The most important recent case was Roper v. Simmons in 2005 when the Supreme Court ruled it unconstitutional to execute murderers who were under 18 when they committed the crime. The court declared such executions violated the Eighth Amendment. The 5–4 court majority pointed out that only two nations in the world allowed such executions — the United States and Somalia.

Seventeen states have banned executions. New York, which had prohibited the death penalty 30 years before, reinstated it in 1995. But the New York Court of Appeals struck down the law in 2004, and the state legislature has refused to pass a new death penalty law. New Jersey (2007), New Mexico (2009), Illinois (2011), and Connecticut (2012) recently joined the ranks of states without capital punishment. And in 2011, the governor of Oregon announced a moratorium on the death penalty in that state while he remained in office.

It was also noted that although 19 states permitted these executions, only three states had carried them out in the last decade, according to the Constitutional Rights Foundation in 2012.

Where do we draw the line on executing those who are “proven” guilty?

Incorrect identification by eyewitnesses was a factor in more than 70 percent of wrongful convictions, according to a study by the United States Department of Justice and United States Senate in conjunction with the Jewish Yeshiva University's Benjamin N. Cardozo School of Law, New York City.

This study contributed to the founding of the Innocence Project in1992. The non-profit organization assists prisoners who could be proven innocent through DNA testing.

More than 365 people in the United States as of September 2019 have been exonerated by DNA testing. These prisoners had served an average of 13 years before exoneration and release.

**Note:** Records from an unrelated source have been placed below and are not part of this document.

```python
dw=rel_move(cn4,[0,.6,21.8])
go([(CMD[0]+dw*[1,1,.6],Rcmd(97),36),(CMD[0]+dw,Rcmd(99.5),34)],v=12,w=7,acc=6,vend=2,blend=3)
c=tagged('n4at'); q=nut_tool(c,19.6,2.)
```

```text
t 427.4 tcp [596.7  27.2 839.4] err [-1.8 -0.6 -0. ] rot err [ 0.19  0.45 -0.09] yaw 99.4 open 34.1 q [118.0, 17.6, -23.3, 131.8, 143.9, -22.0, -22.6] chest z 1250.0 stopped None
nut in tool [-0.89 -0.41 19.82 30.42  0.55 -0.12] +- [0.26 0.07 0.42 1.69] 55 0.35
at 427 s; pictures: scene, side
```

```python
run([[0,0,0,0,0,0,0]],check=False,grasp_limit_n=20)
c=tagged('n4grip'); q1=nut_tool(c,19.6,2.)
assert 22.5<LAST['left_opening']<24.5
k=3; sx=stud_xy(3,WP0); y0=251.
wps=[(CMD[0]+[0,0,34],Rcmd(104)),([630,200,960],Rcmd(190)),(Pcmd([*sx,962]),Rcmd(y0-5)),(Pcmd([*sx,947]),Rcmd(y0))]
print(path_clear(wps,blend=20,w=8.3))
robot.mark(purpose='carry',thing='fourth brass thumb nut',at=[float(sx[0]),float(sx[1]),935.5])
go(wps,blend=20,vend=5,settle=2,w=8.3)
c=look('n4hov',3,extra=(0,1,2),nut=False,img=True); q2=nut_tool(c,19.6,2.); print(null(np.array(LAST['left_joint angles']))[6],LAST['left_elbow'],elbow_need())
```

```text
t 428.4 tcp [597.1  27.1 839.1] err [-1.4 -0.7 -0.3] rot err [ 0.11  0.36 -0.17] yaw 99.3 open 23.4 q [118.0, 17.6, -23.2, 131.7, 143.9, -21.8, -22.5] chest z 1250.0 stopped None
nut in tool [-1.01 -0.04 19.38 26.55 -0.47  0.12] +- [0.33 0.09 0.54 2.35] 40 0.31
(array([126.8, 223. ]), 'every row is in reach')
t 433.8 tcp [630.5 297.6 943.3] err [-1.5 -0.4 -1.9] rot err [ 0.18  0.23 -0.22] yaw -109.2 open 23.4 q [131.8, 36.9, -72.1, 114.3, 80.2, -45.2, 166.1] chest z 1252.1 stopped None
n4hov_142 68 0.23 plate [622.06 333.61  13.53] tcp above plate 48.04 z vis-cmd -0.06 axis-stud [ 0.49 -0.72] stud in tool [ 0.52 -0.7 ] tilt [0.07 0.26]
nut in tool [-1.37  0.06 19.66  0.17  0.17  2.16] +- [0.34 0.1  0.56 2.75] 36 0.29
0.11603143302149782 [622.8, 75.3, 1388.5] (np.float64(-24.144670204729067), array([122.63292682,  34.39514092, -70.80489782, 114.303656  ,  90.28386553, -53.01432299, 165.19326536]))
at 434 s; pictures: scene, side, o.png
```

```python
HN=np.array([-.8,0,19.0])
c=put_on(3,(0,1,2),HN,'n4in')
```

Twenty-five percent of prisoners who were eventually found innocent had confessed or admitted guilt during trial, according to https://cardozo.yu.edu/innocence-project.

We need to change the “eye for an eye” mentality that has been the major impetus for the death penalty in this country.

Executing the “guilty” leaves no room for proving innocence.

We cannot give someone back their life. The Native American system of restorative justice is much more compatible with our claim that we are a Christian nation.